The whole concept of “dieting” reinforces obedience and subordination while completely ignoring the positive intentions of overeating and discounting the individual’s natural capacity of self-regulation between the gut, heart, and brain. Furthermore, this concept trivializes the role of local food producers and consumers in shaping their local food environment. Consider this statement, from Via Campesina’s Nyéléni Declaration in 2007: “Food sovereignty is the right of peoples to healthy and culturally appropriate food produced through ecologically sound and sustainable methods, and their right to define their own food and agriculture systems. It puts those who produce, distribute and consume food at the heart of food systems and policies rather than the demands of markets and corporations… [Food sovereignty] ensures that the rights to use and manage our lands, territories, waters, seeds, livestock and biodiversity are in the hands of those of us who produce food.”*

I believe that the true path of transformation of the body and soul is through personal empowerment. Coaching or therapy along with sound nutrition advice enable people to master a state of self-regulation and inner harmony that is in coherence with the outer appearance. Losing weight is not about restricting your food intake and forcing yourself to exercise, it is about embracing self-compassion in eating and living as you embark on a journey to encounter the real you. This approach invites you to understand the positive intentions that lie behind your overeating and allows you to formulate your own reasons for eliciting change, as you begin to release emotional burden, heal past traumas, unleash your personal power, upgrade your food choices, and start taking an active role in shaping a healthier food market. Returning to the self not as an act of withdrawal but as a homecoming venture becomes a pilgrimage that lets you embrace the inner wound, rediscover your authentic identity, replenish your inner resources, and bounce back with resilience into the space of endless possibilities. Perhaps, the Palestinian nation, displaced on all levels, guards “the key of return” to authentic selfhood, as we are called upon to forge this blessed path and to offer this new hope to the world, guided by the beautiful words of Lord Alfred Tennyson from his poem “Ulysses”:

Tho’ much is taken, much abides; and tho’

We are not now that strength which in old days

Moved earth and heaven, that which we are, we are;

One equal temper of heroic hearts,

Made weak by time and fate, but strong in will

To strive, to seek, to find, and not to yield.


 

* Declaration of Nyéléni, Sélingué, Mali, February 2007, available at https://nyeleni.org/spip.php?article290.

  • Suha Khoury is a medical nutrition therapist from Jerusalem, additionally certified as an NLP trainer, health coach, group facilitator, and diabetes educator.
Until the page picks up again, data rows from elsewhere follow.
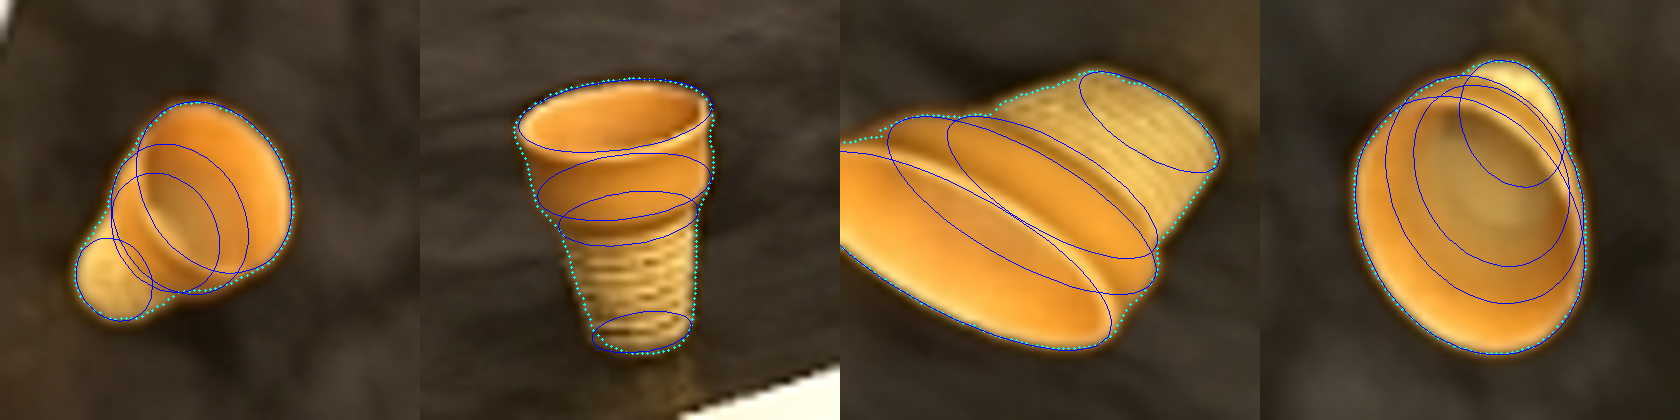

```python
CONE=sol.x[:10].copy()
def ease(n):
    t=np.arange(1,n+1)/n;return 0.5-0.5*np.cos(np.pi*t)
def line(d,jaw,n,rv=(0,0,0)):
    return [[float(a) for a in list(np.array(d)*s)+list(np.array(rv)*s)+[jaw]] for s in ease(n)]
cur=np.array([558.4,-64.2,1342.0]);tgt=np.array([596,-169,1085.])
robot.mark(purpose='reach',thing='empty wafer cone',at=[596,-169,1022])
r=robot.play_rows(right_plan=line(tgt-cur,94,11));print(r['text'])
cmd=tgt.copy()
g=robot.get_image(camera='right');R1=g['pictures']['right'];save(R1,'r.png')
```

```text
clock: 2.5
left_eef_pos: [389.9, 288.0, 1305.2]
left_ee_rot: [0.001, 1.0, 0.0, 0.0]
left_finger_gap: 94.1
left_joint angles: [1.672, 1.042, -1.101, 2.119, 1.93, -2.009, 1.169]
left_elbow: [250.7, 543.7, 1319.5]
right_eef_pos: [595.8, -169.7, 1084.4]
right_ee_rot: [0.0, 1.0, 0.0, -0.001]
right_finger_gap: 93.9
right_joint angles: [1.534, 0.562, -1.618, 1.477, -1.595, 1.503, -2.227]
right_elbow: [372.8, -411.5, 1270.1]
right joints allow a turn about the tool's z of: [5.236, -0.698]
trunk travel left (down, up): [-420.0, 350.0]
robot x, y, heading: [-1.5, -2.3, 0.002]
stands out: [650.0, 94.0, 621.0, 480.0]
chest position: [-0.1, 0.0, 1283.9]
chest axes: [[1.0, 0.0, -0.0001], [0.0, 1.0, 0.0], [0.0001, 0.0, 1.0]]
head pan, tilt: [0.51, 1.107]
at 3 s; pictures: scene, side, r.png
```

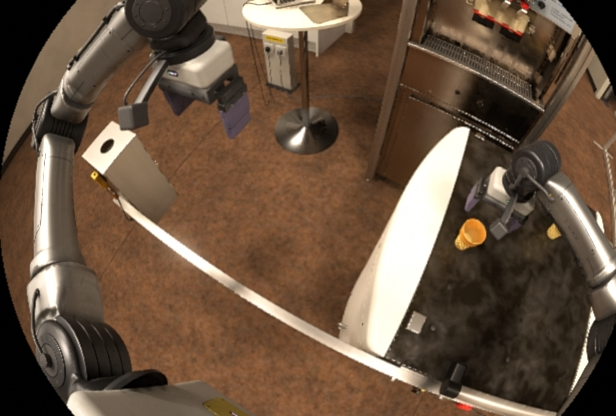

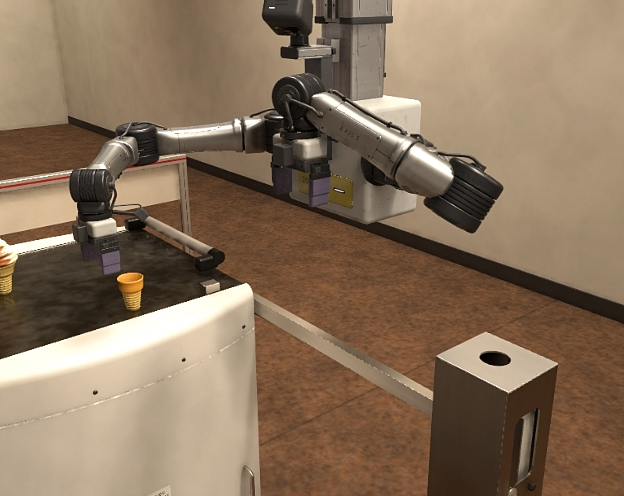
She is currently the coordinator of the quality of diabetes care at Clalit Health Services, East Jerusalem, and runs a private clinic for NLP coaching in the areas of weight loss and empowerment. Her main professional goal is to introduce a holistic approach to the treatment of physical ailments in the Arab world, a method that empowers both health care practitioners and clients to turn treatment into a meaningful experience of growth and transformation.